Sunday, March 15, 2009

Out of sight

That's me for a while -- I'm performing one of the least enjoyable tasks of the legal profession, the writing of the Losing Reply Brief. (But why file this non-required brief if it's going to lose? For the same reason that I'm pursuing the appeal in the first place: because the client wants me to.) There was no course in law school on how to make your bad arguments fall on the non-sanctions side of the frivolity line ...

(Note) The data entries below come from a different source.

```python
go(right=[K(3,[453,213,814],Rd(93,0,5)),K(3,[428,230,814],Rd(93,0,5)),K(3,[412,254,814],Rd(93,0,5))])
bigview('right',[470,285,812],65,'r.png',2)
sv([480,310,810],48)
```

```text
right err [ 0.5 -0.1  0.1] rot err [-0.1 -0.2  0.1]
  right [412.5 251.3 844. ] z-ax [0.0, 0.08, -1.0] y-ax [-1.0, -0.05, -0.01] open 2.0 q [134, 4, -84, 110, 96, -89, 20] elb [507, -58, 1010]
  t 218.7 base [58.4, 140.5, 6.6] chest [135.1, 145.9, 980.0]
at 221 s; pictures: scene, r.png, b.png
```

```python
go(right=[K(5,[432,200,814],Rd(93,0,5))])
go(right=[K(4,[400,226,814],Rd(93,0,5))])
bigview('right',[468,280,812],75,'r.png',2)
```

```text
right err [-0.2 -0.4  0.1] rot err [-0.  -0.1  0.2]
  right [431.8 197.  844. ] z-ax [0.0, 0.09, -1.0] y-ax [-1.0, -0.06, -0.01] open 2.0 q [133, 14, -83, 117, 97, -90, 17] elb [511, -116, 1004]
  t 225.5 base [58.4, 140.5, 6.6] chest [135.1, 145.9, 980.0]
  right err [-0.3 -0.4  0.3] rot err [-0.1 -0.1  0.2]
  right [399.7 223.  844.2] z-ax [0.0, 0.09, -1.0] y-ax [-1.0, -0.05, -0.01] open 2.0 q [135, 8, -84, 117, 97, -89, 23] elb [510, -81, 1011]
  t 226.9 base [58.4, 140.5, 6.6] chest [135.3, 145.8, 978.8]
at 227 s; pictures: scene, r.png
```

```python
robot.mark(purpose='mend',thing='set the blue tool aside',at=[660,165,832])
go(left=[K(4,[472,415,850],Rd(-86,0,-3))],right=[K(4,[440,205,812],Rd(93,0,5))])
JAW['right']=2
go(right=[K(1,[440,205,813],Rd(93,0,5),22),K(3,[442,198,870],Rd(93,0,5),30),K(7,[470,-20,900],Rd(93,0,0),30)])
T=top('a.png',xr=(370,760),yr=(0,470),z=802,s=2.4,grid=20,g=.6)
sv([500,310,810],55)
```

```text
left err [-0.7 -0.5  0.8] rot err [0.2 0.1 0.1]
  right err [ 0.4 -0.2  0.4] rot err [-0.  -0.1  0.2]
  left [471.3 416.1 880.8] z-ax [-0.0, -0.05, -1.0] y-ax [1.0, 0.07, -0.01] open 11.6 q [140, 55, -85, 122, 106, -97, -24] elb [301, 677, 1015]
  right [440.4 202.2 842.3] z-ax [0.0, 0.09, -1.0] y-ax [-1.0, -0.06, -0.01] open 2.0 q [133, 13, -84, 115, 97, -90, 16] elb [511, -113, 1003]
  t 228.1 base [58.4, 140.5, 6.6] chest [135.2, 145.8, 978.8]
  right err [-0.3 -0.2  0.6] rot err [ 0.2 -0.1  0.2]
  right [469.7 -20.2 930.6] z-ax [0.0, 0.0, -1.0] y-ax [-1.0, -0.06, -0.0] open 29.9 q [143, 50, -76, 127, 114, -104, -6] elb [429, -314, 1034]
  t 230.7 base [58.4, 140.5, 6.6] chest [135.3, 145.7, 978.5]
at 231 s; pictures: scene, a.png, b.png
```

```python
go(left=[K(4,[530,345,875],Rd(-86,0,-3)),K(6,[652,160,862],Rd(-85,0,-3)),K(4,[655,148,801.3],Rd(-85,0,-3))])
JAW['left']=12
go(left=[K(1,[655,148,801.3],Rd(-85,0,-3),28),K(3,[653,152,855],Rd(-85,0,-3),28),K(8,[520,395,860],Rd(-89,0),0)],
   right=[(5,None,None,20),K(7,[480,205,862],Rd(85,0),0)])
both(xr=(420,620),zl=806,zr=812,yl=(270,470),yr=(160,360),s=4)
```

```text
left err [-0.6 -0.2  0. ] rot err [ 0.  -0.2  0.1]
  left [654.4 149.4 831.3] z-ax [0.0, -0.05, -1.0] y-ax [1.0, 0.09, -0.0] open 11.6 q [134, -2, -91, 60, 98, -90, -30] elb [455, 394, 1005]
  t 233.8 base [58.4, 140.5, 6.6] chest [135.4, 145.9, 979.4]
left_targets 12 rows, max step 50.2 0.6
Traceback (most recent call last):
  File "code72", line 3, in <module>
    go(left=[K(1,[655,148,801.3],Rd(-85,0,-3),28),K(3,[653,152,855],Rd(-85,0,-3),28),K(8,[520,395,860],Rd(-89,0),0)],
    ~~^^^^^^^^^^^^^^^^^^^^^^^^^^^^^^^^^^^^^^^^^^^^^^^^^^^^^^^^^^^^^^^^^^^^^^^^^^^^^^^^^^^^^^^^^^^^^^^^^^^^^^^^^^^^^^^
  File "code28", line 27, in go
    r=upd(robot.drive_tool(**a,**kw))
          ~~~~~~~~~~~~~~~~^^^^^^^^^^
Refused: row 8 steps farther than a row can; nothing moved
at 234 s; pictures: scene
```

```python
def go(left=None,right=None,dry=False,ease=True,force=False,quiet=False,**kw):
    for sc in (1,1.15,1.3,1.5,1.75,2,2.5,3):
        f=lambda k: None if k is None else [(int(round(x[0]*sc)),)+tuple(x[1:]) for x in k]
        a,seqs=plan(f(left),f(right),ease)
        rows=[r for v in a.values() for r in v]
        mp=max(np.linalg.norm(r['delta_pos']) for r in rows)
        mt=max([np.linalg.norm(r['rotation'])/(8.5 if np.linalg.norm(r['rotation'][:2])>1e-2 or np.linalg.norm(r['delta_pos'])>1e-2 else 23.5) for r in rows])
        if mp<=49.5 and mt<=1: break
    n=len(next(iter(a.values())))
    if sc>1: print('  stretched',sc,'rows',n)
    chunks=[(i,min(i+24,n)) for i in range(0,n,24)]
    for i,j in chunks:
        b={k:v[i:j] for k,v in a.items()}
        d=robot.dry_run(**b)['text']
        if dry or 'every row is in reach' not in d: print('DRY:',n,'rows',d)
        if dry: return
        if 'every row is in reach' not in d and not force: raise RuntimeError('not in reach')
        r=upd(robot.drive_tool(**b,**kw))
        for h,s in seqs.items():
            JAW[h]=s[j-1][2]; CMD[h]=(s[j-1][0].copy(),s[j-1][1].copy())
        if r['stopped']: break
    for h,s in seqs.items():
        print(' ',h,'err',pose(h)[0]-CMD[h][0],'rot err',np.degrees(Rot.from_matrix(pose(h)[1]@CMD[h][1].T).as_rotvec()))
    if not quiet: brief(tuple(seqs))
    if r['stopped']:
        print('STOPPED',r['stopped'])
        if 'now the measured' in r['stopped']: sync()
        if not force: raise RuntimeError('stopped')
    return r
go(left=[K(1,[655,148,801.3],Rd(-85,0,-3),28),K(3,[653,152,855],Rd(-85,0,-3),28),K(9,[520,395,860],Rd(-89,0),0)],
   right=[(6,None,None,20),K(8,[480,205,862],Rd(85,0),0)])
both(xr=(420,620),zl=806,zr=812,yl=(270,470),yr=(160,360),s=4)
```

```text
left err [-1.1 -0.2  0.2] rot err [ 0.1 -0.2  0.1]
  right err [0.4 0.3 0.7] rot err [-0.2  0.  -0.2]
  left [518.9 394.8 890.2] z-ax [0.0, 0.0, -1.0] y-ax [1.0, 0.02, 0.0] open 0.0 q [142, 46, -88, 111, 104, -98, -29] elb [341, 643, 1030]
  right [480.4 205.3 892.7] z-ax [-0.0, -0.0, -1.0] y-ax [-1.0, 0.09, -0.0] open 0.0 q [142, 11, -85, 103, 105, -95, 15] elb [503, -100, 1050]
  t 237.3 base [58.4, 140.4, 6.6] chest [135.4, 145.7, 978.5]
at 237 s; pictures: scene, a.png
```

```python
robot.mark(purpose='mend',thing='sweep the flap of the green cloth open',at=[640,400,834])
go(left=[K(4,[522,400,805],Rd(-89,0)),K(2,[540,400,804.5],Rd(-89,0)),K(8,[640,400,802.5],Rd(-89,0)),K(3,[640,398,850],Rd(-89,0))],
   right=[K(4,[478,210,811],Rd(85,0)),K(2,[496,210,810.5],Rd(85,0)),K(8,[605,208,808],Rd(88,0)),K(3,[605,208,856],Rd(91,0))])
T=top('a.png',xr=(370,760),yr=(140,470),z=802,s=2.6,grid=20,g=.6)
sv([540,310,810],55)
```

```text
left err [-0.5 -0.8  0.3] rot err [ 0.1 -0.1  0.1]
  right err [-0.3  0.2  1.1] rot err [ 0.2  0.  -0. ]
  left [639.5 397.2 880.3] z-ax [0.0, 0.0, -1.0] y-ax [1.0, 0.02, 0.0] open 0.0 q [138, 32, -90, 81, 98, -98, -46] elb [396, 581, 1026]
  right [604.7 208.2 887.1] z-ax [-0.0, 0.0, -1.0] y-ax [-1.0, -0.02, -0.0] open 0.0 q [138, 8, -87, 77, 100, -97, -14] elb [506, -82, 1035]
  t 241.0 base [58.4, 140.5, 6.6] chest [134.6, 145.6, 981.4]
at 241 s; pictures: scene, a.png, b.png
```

Persons interested in this blog's typical preoccupations will want to examine Scott Horton's blog post on Obama's latest smoke-and-mirrors trick, the abolition of (the term) "enemy combatants."
The Justice Department’s posture is much less than I was hoping for, but the legal turf it stakes out strikes me as potentially palatable. I am still skeptical. These concepts might be wielded in an abusive way, as the Bush “enemy combatant” concept clearly was. It will be important to monitor the Obama Administration’s interagency review process and see how these new concepts are actually applied to the detainees. Give the positively abysmal track-record of the Justice Department, a heavy measure of skepticism is well justified.
Longer but worthwhile is Mark Danner's article on the Red Cross's interviews with our "black site" prisoners after they went to Gitmo. He reproduces the table of contents from the ICRC's report:
Contents
Introduction
1. Main Elements of the CIA Detention Program
1.1 Arrest and Transfer
1.2 Continuous Solitary Confinement and Incommunicado Detention
1.3 Other Methods of Ill-treatment
1.3.1 Suffocation by water
1.3.2 Prolonged Stress Standing
1.3.3 Beatings by use of a collar
1.3.4 Beating and kicking
1.3.5 Confinement in a box
1.3.6 Prolonged nudity
1.3.7 Sleep deprivation and use of loud music
1.3.8 Exposure to cold temperature/cold water
1.3.9 Prolonged use of handcuffs and shackles
1.3.10 Threats
1.3.11 Forced shaving
1.3.12 Deprivation/restricted provision of solid food
1.4 Further elements of the detention regime....
As Danner reminds us, the ICRC is the actual "body legally charged with overseeing compliance with the Geneva Conventions," which in a country that respected the rule of law, would mean that this report was sure to presage indictments. But that is not the United States of America ... under its previous, or current, presidents. Out of sight, out of mind.

... Andrew Sullivan compares the above TOC with the June 12, 1942 directive of Heinrich Muller, the Gestapo chief, enumerating "sharpened" or "enhanced" interrogation methods:
simplest rations (bread and water)
hard bed
dark cell
deprivation of sleep
exhaustion exercises
but also the resort to blows with a stick (in case of more than 20 blows, a doctor must be present)
Of course, the Gestapo added to that in practice ("the following, among other things"). And so did we.